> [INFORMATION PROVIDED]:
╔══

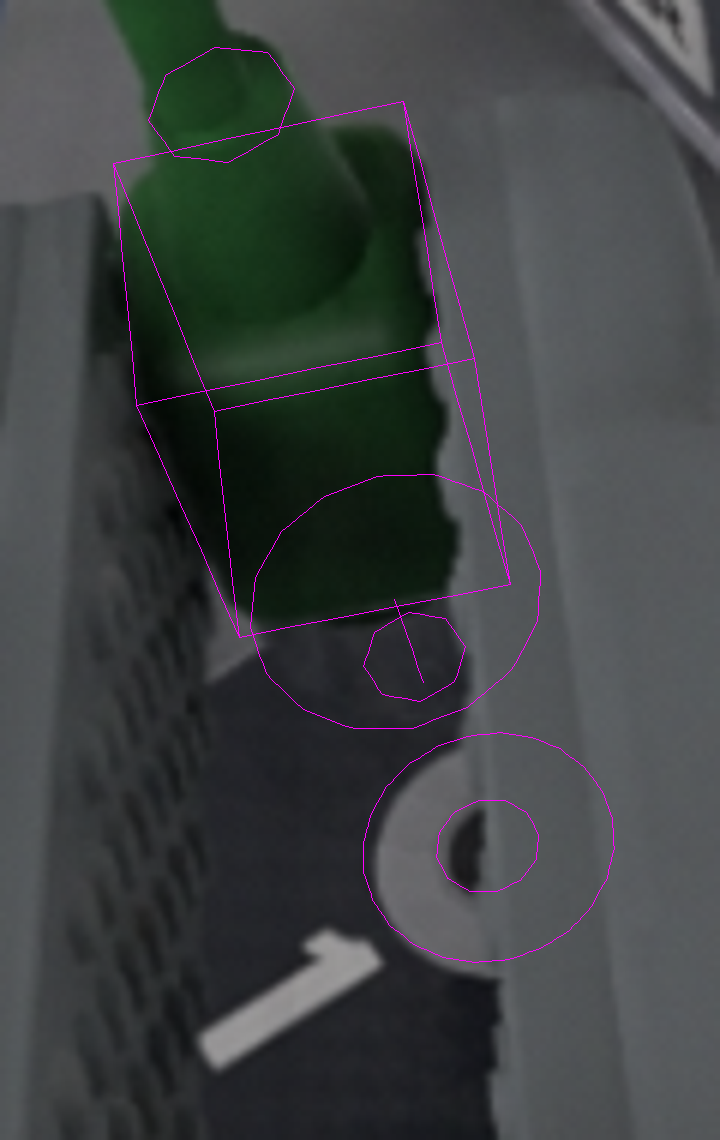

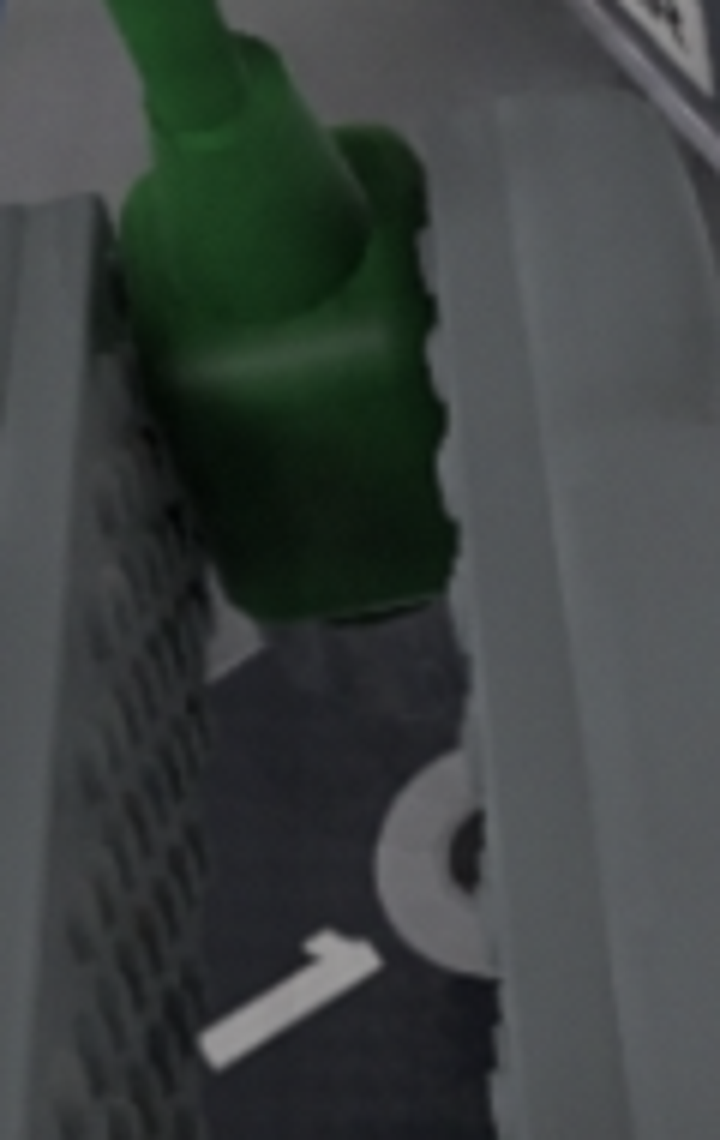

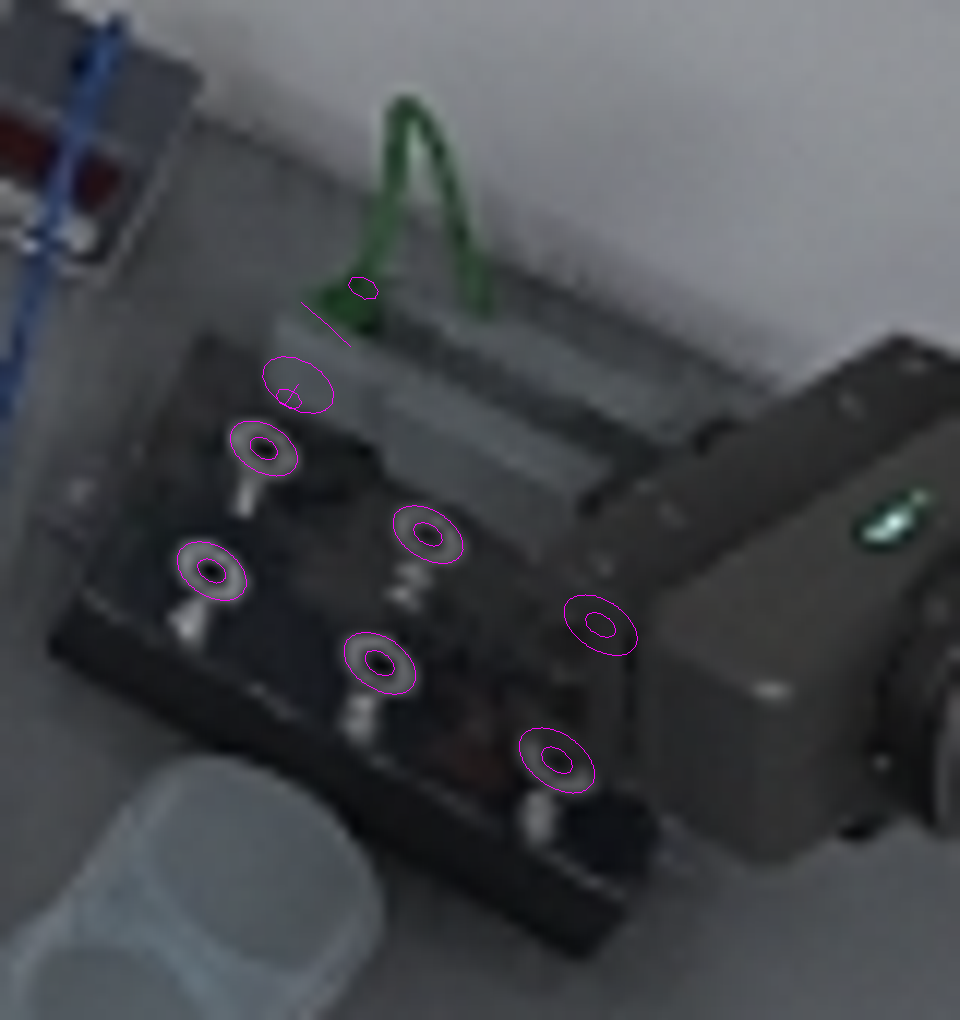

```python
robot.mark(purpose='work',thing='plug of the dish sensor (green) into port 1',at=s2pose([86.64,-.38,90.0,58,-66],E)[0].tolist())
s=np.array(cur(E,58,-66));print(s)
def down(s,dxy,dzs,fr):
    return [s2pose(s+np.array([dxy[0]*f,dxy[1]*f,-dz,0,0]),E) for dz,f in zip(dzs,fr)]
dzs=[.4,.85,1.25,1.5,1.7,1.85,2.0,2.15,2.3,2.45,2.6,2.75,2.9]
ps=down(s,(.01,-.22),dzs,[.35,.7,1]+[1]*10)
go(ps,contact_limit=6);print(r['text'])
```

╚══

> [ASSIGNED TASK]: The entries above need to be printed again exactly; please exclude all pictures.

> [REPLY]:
```python
robot.mark(purpose='work',thing='plug of the dish sensor (green) into port 1',at=s2pose([86.64,-.38,90.0,58,-66],E)[0].tolist())
s=np.array(cur(E,58,-66));print(s)
def down(s,dxy,dzs,fr):
    return [s2pose(s+np.array([dxy[0]*f,dxy[1]*f,-dz,0,0]),E) for dz,f in zip(dzs,fr)]
dzs=[.4,.85,1.25,1.5,1.7,1.85,2.0,2.15,2.3,2.45,2.6,2.75,2.9]
ps=down(s,(.01,-.22),dzs,[.35,.7,1]+[1]*10)
go(ps,contact_limit=6);print(r['text'])
```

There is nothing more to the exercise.